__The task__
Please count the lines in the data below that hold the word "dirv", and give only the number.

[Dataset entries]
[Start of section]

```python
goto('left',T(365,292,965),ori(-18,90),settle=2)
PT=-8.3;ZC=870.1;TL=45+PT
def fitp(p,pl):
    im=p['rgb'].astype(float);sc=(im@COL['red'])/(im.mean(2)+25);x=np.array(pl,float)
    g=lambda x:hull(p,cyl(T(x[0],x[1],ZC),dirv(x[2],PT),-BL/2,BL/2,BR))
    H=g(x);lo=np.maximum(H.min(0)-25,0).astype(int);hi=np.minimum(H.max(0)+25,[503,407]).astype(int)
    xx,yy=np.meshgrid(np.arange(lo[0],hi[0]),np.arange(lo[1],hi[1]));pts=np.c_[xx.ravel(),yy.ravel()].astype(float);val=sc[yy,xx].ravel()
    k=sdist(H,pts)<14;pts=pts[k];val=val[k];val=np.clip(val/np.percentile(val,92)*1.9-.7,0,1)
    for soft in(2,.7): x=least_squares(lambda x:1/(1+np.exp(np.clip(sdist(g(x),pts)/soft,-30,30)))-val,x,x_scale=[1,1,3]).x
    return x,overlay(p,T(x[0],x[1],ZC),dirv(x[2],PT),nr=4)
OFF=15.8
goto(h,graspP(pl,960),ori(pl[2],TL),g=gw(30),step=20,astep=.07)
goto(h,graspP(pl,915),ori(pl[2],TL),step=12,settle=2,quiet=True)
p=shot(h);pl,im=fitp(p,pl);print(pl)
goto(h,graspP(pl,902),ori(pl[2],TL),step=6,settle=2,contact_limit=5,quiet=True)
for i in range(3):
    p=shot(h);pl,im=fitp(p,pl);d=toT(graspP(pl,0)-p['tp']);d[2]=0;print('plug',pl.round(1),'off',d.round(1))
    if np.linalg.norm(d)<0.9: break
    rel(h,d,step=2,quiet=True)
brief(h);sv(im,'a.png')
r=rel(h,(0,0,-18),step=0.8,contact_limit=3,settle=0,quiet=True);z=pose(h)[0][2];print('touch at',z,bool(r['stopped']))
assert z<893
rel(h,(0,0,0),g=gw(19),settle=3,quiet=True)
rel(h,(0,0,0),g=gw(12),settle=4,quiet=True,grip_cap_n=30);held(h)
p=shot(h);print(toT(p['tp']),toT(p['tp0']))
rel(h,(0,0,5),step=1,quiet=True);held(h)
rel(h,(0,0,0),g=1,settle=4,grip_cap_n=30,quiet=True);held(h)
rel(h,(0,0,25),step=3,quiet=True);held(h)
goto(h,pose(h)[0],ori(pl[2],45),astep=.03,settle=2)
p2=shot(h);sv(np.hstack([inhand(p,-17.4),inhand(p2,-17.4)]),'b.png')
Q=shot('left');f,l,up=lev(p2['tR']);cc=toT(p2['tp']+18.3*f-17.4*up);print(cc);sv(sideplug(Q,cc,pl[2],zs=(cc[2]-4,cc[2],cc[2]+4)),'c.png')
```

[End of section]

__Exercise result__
2